Стоило нам оказаться за дверью столовой, Марк обеспокоенно спросил:
– Что с тобой, веснушка? Врача? Или срочную помощь в виде горячительных напитков?
– Ни то и ни другое, – покачала головой я. – Просто атмосфера за столом была напряженная.
– Понимаю. Рошфоры – это то еще испытание…
В задумчивом молчании мы оба вернулись к себе в комнату, но стоило нам спрятаться от лишних ушей, я решила задать вопрос, который давно не давал мне покоя.
– Марк, можно у тебя кое-что спросить? Сразу скажу, вопрос бестактный, – предупредила я, располагаясь в кресле в гостиной и закидывая ногу на ногу.
– Бестактный вопрос и от тебя. Ну же, веснушка, я заинтригован, – улыбнулся Марк, завалившись на диван.

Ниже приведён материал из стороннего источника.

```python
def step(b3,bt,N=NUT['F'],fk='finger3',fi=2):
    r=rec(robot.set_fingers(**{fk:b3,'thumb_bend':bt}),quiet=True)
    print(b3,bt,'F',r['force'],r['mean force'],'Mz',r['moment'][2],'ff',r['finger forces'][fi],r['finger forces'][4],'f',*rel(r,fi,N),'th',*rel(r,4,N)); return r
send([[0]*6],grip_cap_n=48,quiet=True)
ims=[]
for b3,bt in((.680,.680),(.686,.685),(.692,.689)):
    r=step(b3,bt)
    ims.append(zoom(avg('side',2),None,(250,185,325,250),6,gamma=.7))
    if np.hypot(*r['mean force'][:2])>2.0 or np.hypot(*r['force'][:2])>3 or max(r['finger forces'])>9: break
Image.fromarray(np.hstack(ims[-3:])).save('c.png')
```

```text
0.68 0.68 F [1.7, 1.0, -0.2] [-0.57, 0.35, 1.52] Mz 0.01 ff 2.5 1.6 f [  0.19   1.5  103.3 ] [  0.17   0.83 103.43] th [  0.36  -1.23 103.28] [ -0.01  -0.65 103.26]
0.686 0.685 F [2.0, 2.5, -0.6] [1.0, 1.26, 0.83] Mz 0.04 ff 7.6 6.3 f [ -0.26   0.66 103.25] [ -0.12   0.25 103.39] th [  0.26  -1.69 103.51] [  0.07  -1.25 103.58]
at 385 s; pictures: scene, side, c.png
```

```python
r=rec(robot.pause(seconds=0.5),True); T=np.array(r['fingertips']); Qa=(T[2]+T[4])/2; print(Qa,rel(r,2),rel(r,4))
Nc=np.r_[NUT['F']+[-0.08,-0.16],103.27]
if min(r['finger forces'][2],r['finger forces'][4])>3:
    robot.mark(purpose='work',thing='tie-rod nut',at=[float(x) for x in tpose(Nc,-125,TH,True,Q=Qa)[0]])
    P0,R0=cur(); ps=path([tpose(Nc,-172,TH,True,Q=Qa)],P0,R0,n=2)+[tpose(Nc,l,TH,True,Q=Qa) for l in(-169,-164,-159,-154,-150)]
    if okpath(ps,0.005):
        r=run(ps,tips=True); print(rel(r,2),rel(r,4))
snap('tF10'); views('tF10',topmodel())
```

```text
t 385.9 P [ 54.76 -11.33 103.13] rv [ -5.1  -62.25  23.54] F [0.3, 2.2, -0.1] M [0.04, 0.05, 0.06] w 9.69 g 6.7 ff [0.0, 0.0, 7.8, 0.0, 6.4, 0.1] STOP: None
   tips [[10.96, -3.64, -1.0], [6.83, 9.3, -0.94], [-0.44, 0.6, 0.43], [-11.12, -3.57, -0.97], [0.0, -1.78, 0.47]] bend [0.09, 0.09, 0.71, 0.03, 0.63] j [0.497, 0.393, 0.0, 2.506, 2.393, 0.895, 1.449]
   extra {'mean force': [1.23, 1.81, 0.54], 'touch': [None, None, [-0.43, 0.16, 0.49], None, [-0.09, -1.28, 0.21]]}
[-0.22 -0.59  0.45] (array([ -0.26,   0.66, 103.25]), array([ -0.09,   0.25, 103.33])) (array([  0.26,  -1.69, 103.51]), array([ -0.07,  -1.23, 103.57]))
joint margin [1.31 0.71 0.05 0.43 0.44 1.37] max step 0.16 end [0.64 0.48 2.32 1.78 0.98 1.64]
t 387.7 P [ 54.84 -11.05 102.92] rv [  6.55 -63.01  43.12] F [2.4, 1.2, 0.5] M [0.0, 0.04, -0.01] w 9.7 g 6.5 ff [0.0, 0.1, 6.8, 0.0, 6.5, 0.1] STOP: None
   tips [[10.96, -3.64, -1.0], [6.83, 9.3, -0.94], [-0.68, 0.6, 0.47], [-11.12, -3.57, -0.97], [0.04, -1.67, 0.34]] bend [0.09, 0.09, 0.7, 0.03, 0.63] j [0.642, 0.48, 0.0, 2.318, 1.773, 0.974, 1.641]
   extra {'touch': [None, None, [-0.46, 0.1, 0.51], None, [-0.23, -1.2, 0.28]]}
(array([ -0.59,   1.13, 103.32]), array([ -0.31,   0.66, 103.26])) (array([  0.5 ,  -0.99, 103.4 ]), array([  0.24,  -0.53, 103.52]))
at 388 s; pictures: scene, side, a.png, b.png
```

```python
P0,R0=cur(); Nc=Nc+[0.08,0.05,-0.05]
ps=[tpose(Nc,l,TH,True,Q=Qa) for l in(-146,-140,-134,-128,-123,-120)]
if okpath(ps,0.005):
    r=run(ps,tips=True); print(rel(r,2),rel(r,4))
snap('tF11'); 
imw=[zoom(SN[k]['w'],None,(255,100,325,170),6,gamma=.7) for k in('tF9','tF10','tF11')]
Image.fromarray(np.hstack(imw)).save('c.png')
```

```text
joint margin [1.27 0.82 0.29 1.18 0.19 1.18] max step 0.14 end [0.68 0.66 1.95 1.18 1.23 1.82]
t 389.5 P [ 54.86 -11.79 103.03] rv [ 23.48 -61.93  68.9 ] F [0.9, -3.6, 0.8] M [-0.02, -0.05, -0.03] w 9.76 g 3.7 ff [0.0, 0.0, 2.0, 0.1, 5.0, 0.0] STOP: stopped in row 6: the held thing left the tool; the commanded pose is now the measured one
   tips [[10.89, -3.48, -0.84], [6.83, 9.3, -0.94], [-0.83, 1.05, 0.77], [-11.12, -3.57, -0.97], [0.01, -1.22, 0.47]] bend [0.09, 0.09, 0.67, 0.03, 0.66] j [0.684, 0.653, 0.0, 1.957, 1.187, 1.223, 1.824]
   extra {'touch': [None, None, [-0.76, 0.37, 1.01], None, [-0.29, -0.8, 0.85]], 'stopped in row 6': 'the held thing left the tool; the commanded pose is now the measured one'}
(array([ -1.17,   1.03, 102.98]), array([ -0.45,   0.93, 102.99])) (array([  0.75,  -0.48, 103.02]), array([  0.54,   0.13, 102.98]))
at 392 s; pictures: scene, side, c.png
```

– Почему твой отец не разведется с Камиллой? – спросила я. – Он ведь такой спокойный, внимательный, а она ведет себя как токсичная стерва. С Камиллой довольно тяжело общаться. Тем более у него была попытка построить отношения с твоей мамой.
– Веснушка, мы взрослые люди. Давай для начала называть вещи своими именами, – скептически заметил Марк, закидывая ноги на стол. – Он не пытался построить отношения с моей мамой. Он изменял законной жене.
– Но ведь мог от нее уйти…
– В детстве я тоже так думал. Даже мечтал, что так и случится, когда отец навещал меня в России. Но теперь понимаю, раз он не поступил так, значит, не захотел, – признал Марк. – Можем сделать вывод, что брак с Камиллой оказался крепче, чем все думали. Когда к нему добавилось чувство вины, их союз стал вообще нерушимым.